No one uses SVD devices really for iSCSI. It's for far more expensive pieces of hardware, generally virtualizing several fibre channel arrays and presenting them back out, or converting them to NFS file shares. They're very expensive pieces of kit, so they don't fit most of the general iSCSI market area currently, nor is there really a need there it seems. They do exist, but they're not common in practice it seems.
 
iSCSI is a storage connectivity protocol, just like Fibre Channel. You don't see it as often for virtual environments for a couple reasons. First, many orgs with SANs started with FC and they'll stay with FC. It's the "easy answer". It's fast. It's reliable. Mature. Well known. Once you build a FC fabric you rarely move away from it.

iSCSI works..and works well for many things but it often runs over a shared network not owned by the storage team. It's untrusted by them. It's also usually confined to certain arrays and use cases so there is far less need to put a bunch of iSCSI targets behind a storage virtualization device.

We see storage virtualization devices in places where they buy different vendor SANs or they do a lot of data migration/tiering between SANs and let the device do it. With EMC's VPLEX we use it to create true active/active storage across two datacenters.
 
Thanks Netjunkie, I was really having trouble figuring out the right words - it's for places with BIG needs, and those places have many arrays.
 
Many thanks for the replies. :)

So, with the coming of 40Gb and 100Gb Ethernet, do you see a slowdown in the demand for FC adapters & switches, or will FC simply change tack and push FCoE?

Also, at what point does a business say, "we need a SAN"? Is it number of users?
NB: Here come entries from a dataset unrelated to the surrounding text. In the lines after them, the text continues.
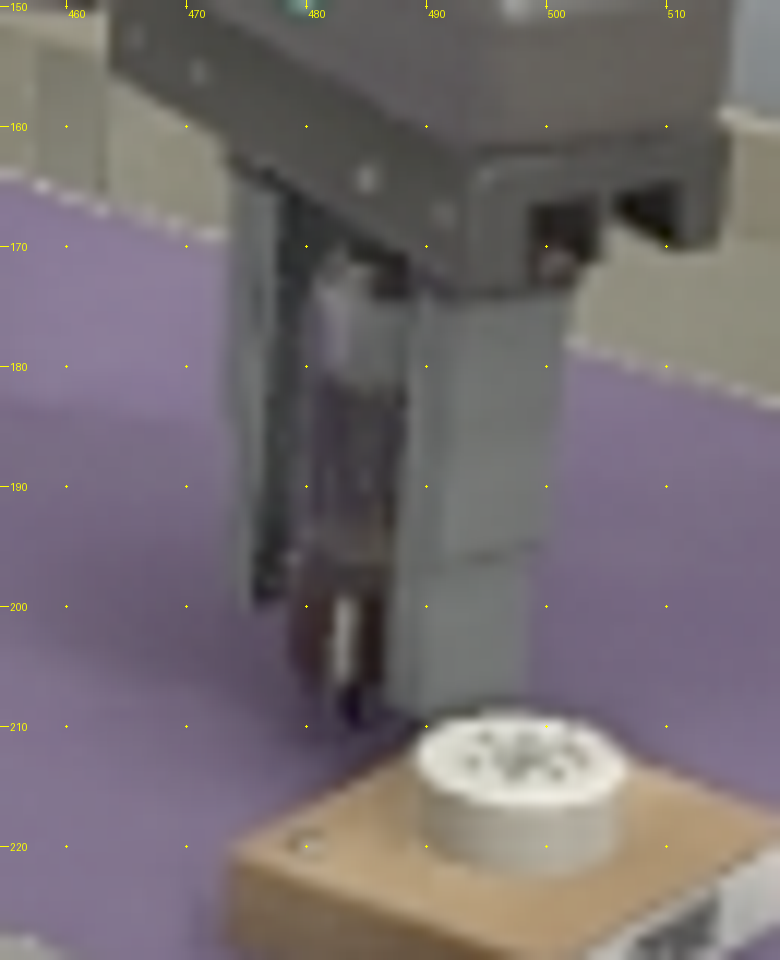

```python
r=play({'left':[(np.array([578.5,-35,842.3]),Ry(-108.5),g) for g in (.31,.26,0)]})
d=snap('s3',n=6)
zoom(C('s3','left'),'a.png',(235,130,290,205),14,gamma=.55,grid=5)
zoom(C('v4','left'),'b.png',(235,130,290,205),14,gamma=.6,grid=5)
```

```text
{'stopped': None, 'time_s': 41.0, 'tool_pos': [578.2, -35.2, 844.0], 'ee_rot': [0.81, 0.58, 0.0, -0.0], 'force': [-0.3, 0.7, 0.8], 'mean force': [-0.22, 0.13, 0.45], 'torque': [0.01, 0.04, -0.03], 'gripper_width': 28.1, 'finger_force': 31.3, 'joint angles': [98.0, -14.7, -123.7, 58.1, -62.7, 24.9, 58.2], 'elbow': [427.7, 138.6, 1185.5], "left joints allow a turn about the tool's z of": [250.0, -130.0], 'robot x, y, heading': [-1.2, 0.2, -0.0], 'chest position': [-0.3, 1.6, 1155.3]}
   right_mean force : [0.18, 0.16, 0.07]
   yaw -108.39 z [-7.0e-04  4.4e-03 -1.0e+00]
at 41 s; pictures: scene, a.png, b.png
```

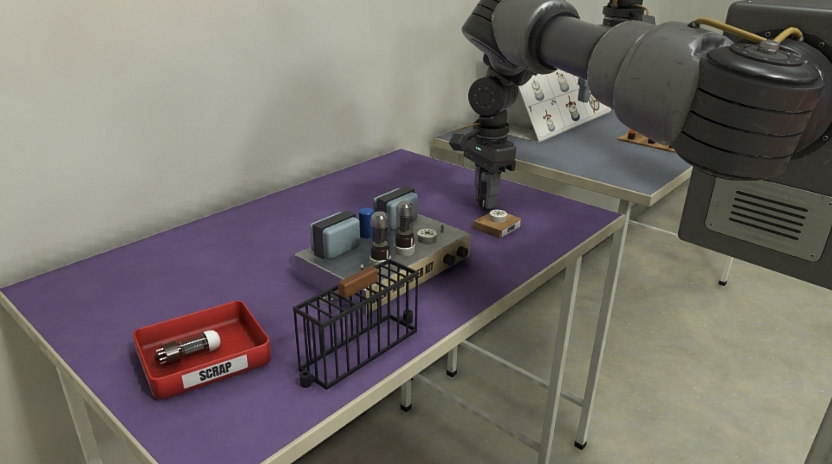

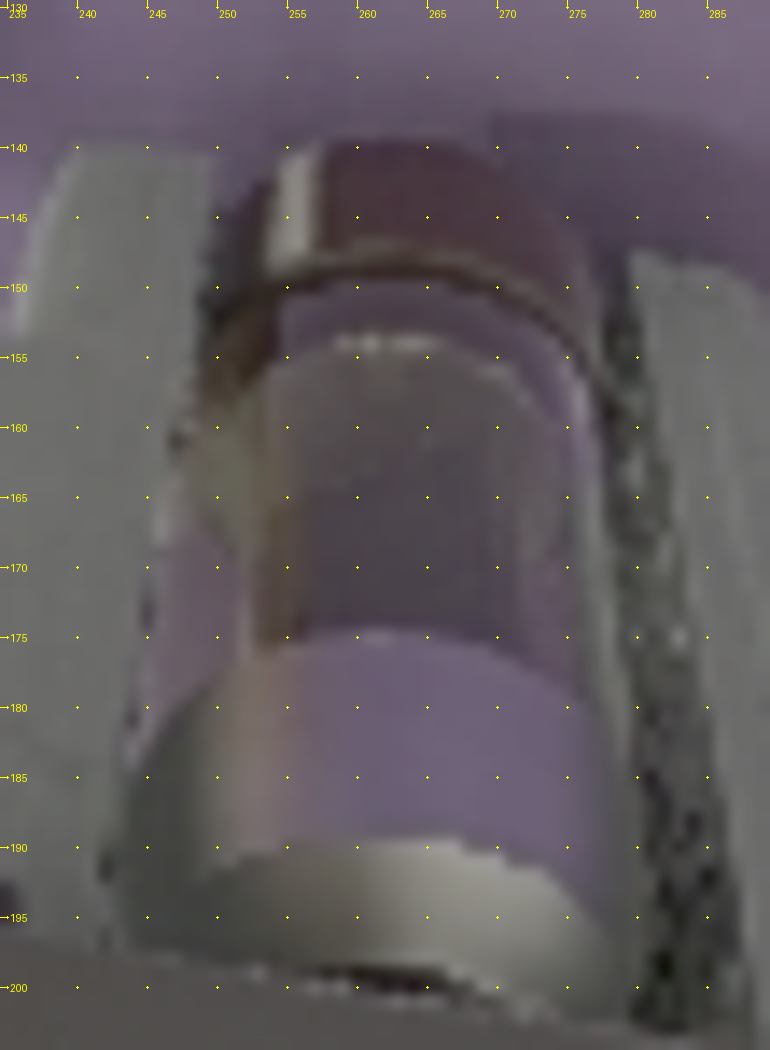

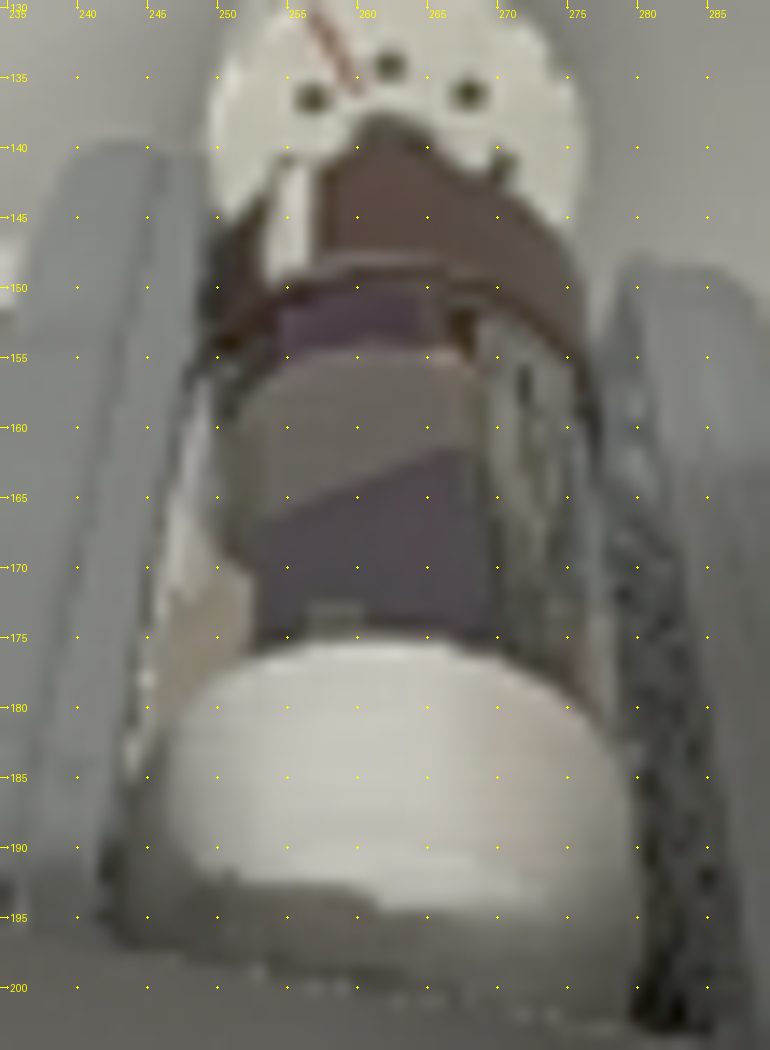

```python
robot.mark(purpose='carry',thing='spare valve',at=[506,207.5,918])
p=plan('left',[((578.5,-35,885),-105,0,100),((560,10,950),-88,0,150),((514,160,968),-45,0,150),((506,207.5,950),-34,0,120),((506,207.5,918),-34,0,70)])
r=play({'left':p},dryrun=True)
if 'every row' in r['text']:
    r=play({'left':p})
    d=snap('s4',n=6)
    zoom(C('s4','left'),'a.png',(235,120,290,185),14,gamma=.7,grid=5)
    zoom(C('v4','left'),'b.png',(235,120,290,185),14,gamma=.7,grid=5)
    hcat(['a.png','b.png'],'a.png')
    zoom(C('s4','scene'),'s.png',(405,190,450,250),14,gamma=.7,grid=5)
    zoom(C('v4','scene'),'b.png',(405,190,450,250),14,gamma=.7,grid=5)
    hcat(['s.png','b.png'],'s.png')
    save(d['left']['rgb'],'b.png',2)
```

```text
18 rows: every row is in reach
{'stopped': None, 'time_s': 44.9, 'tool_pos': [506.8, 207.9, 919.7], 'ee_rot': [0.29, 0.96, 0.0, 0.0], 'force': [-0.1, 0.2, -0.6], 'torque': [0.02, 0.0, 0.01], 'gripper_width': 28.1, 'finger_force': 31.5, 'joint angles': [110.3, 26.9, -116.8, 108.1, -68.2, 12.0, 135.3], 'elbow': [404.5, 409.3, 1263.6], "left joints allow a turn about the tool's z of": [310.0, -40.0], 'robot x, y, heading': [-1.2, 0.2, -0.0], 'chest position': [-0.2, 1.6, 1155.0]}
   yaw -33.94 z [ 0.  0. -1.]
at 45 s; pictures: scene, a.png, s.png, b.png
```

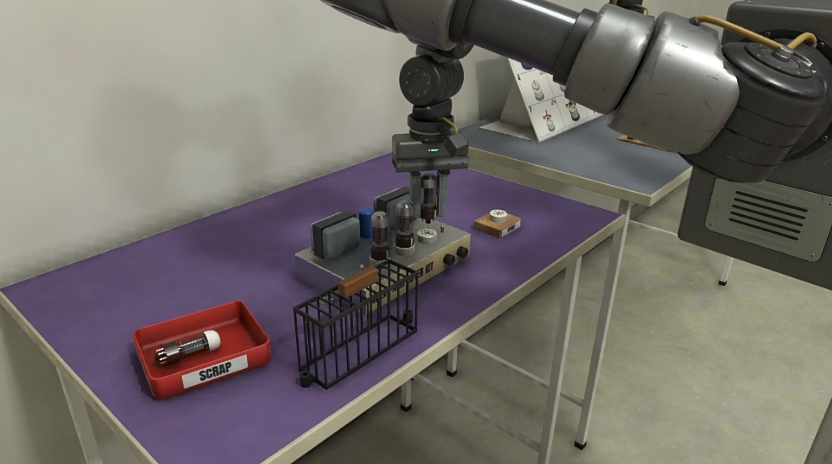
Is it data bulk? System management headaches? Something else?
 
FCoE, FC, etc all advance - interconnect, especially in a virtualized world, doesn't really matter :)
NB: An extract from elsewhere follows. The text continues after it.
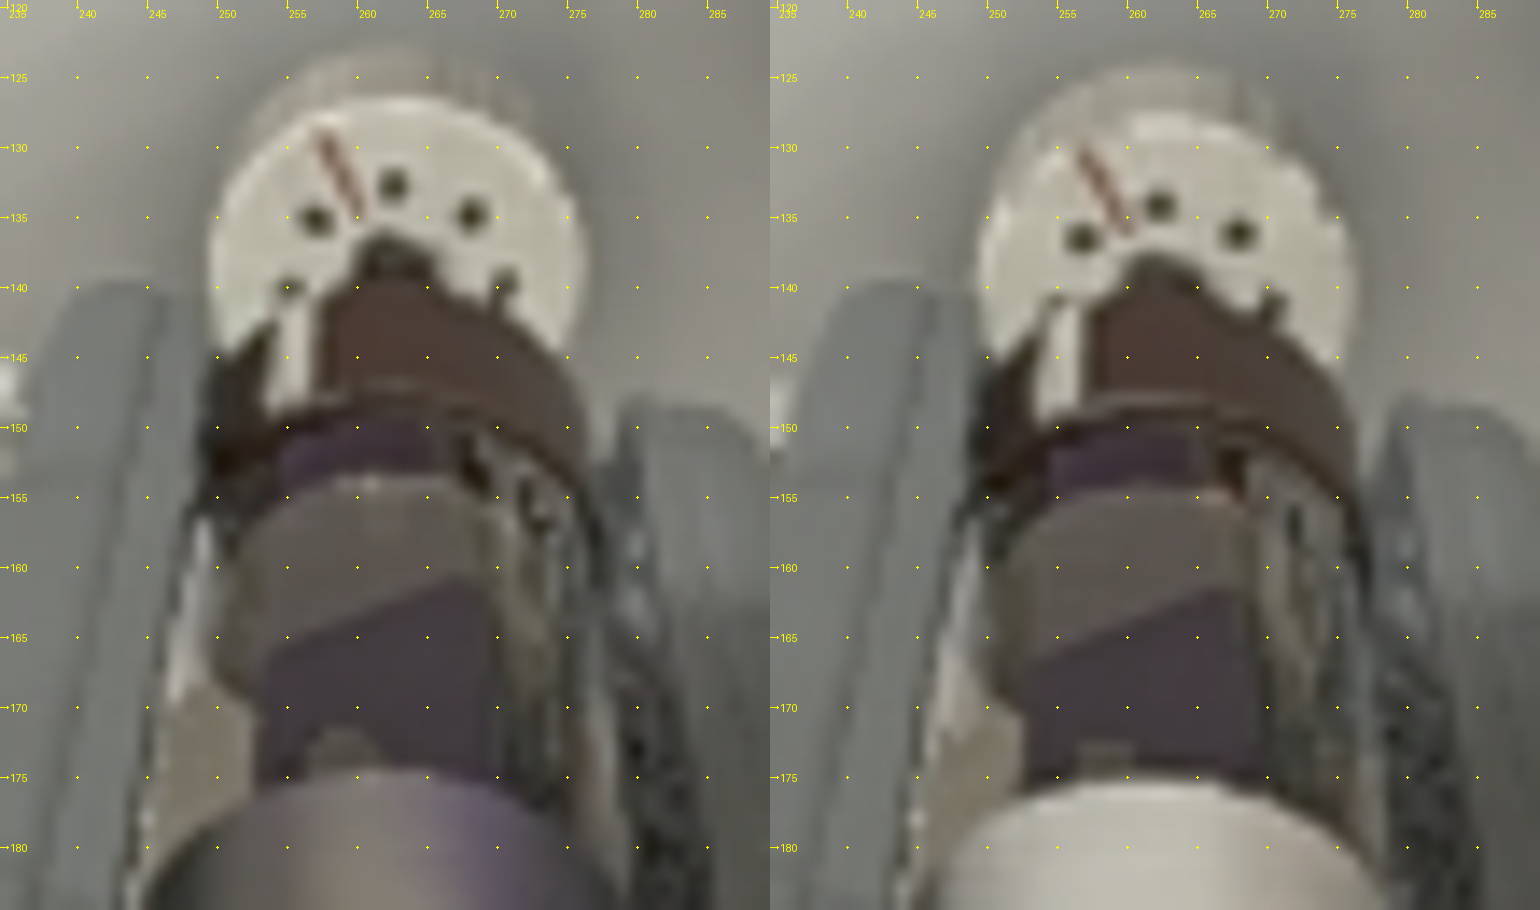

FC will never go away. It has advantages over any IP based storage, much has IP storage has advantages over any FC based storage.

As for when they need it - that's an open ended question :)
 
Virtualization pushes a lot of people to a SAN for shared storage. As your environment grows it's often very advantageous to do a SAN for better utilization of storage..easier provisioning...tiering...and replication (SAN replication simpler than many hosts to many hosts). Lots of reasons but eventually DAS with X number of servers becomes a real problem.

We may see more of a shift to a unified fabric..it's happening but the standards and support matrixes have been an absolute mess. No one is doing a true end-to-end deployment of FCoE yet...it's specific pieces of the datacenter. I don't see 40Gb or 100Gb fixing that problem...it's that standards need to be complete, mature, tested, and gear shipping to use it.

As for iSCSI vs FC. A lot of our iSCSI customers run dedicated switches for that. But with the cheap price of like Cisco MDS9124 switches now it's really not much more to go FC. The cost comes in for HBAs, but if I need to add a quad-NIC card to a server for dedicated iSCSI that also narrows the gap.